食欲がないからといって、食事を抜いてしまうとその分の塩分が不足してしまいます。

無理をする必要はありませんが、意識して食事を摂るようにしましょう。

②早めに就寝する

自律神経は姿勢にあわせて調節しようとするため、寝る姿勢をとることは活動のリズムを整えるのに有効です。

また寝つきが悪い時は、頭の中で不安に思っていることを考えてしまいがちです。

布団に入る前に、頭の中の不安を全てノートに書き起こしてみましょう。

一度吐き出すことによって、比較的不安な気持ちが軽減されるので、是非試してみてください。

③長時間の立位は避ける

立位が長時間続くと、下半身に血液がたまってしまい、脳にいく血液が不足してしまうため、できるだけ避けるようにしましょう。

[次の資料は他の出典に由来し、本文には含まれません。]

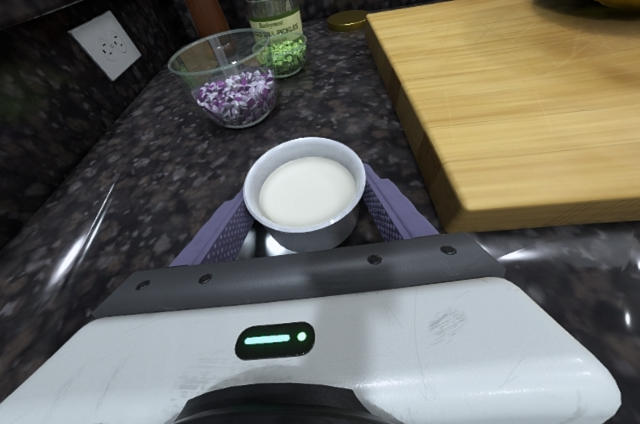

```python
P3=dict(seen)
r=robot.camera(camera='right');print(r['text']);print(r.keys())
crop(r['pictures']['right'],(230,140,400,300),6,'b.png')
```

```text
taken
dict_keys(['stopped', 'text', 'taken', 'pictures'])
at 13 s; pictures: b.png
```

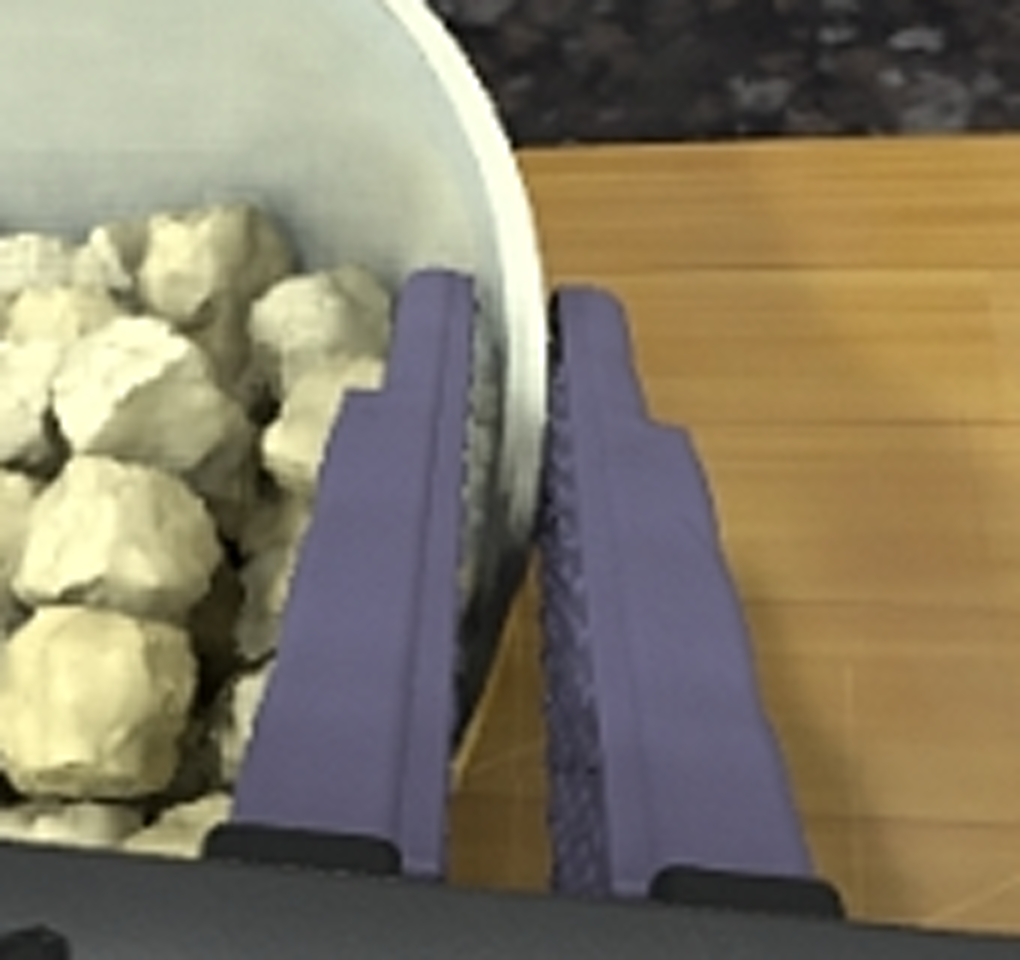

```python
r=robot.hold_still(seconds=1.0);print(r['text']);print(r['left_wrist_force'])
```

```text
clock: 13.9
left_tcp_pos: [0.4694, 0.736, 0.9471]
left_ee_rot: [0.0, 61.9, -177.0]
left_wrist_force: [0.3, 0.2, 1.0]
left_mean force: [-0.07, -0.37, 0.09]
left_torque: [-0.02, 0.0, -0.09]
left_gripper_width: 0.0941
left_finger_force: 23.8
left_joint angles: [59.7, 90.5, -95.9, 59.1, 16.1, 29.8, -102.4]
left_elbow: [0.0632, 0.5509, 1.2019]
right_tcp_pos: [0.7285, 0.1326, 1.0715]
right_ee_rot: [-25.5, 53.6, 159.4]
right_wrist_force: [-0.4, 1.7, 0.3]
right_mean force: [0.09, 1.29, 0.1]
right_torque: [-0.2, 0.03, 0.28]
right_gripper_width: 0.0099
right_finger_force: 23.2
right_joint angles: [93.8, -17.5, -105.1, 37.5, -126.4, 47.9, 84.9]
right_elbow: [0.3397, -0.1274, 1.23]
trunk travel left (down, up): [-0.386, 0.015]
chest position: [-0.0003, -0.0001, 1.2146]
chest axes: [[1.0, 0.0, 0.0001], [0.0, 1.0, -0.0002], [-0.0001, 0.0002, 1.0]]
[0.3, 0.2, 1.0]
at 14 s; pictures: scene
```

通勤中の電車の中など、立つ時間が長くなってしまう時は、足を動かしたり、足をクロスさせると下半身に血液がたまりづらくなり効果的です。

ストレスコントロールをする

自律神経系の疾患は心の影響を受けやすいため、ストレスは症状悪化の要因となります。

現在のストレスの原因が職場にあるのであれば、職場の方にも現状の報告や相談を行い、仕事の量などの検討をしてもらうことも必要になるでしょう。

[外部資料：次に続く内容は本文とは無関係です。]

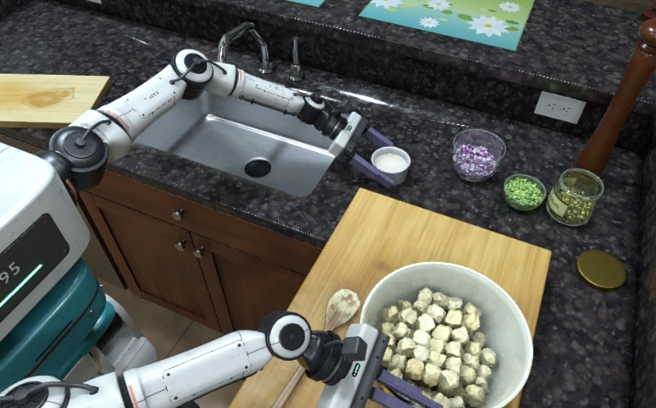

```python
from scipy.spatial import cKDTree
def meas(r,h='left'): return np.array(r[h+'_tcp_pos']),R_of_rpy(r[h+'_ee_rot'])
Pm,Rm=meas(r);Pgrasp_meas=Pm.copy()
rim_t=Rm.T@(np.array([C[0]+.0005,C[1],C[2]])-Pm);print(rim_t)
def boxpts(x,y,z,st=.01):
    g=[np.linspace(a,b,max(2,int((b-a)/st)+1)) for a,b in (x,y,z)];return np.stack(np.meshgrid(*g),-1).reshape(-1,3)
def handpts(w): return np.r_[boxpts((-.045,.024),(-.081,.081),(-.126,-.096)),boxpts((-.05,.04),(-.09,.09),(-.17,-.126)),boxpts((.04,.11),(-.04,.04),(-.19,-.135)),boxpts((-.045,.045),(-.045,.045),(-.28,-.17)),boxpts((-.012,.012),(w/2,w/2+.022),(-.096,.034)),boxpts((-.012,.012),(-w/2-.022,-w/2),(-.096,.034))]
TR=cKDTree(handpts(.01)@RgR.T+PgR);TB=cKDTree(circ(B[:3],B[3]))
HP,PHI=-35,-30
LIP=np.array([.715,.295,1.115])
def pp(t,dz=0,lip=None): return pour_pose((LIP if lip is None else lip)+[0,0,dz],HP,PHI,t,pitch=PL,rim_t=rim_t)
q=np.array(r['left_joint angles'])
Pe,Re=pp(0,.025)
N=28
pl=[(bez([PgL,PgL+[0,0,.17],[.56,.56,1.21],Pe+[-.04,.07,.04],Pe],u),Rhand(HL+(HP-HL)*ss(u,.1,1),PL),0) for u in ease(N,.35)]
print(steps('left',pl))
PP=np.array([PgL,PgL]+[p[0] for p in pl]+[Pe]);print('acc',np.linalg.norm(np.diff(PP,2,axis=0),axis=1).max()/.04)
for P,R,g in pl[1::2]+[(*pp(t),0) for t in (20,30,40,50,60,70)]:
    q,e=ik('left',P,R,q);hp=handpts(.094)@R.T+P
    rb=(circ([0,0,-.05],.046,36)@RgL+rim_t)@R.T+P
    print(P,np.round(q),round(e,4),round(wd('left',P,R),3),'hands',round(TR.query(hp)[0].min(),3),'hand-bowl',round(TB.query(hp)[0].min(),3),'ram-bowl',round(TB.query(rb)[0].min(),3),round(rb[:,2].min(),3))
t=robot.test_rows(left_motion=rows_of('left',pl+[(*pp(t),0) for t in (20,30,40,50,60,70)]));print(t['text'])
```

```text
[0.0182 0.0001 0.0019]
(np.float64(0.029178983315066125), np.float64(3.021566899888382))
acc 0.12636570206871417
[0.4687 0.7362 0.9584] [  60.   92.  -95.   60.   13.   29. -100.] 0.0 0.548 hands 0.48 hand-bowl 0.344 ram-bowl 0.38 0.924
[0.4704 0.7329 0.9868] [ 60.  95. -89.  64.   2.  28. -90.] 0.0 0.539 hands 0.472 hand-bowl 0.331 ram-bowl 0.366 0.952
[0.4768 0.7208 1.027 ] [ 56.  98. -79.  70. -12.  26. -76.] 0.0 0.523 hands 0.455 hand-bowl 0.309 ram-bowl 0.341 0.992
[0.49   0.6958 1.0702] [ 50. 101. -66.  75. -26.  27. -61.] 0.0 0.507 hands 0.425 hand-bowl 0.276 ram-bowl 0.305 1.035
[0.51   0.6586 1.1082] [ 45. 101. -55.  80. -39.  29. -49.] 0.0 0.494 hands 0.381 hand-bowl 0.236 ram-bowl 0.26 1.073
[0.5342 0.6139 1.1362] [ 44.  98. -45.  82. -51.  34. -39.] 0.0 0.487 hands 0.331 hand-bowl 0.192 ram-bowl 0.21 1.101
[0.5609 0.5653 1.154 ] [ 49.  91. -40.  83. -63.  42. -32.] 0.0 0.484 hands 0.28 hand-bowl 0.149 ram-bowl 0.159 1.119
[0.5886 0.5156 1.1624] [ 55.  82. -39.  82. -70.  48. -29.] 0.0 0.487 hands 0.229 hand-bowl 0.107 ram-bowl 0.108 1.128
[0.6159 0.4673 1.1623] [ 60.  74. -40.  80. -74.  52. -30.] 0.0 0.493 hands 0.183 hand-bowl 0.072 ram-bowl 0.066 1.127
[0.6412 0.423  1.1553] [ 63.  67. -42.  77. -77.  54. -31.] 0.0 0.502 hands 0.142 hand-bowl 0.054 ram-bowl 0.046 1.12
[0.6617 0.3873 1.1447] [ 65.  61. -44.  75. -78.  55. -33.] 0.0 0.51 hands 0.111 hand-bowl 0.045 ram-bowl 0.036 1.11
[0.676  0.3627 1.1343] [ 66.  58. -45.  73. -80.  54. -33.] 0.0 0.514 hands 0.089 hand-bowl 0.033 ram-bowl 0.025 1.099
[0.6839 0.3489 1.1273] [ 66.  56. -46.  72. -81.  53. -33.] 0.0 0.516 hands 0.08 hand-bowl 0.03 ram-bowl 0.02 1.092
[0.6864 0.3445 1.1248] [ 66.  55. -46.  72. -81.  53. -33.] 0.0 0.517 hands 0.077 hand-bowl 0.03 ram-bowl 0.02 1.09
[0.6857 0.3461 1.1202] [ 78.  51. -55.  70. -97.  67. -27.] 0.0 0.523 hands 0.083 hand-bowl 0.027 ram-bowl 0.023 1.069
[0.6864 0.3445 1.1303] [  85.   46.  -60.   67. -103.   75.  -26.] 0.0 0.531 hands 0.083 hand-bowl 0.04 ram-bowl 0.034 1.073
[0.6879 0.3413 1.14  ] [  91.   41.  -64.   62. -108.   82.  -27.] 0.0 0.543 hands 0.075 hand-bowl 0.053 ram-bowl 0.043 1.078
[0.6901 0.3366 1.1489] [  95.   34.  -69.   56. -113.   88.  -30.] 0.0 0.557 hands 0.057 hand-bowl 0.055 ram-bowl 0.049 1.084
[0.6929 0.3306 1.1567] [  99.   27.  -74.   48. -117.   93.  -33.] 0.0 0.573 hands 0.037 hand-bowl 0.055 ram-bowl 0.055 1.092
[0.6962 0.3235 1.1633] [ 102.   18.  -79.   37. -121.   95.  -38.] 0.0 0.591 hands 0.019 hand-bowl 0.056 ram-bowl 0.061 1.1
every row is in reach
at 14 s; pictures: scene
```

その際、会社に迷惑がかかると考えてしまいますが、そのままの状況で仕事をすることで症状が悪化してしまうことの方が、会社にとって迷惑になります。

まずはしっかりと相談をし、自身の状況を理解してもらいましょう。

 

まとめ

今回は起立性調節障害の症状や、発症しやすい人の特徴、改善のためのポイントについて紹介してきました。

この病気は症状の程度にはよりますが、自律神経が整うにつれて、改善していくことがほとんどです。

治療をしっかり受けることで、軽度であれば1〜3年で症状は軽くなり、日常生活に支障がでる中等度でも1年後に治る確率は50%、2〜3年後だと80%程度で改善します。

ただ再発の可能性もあるため、自律神経が乱れる生活にならないように注意が必要です。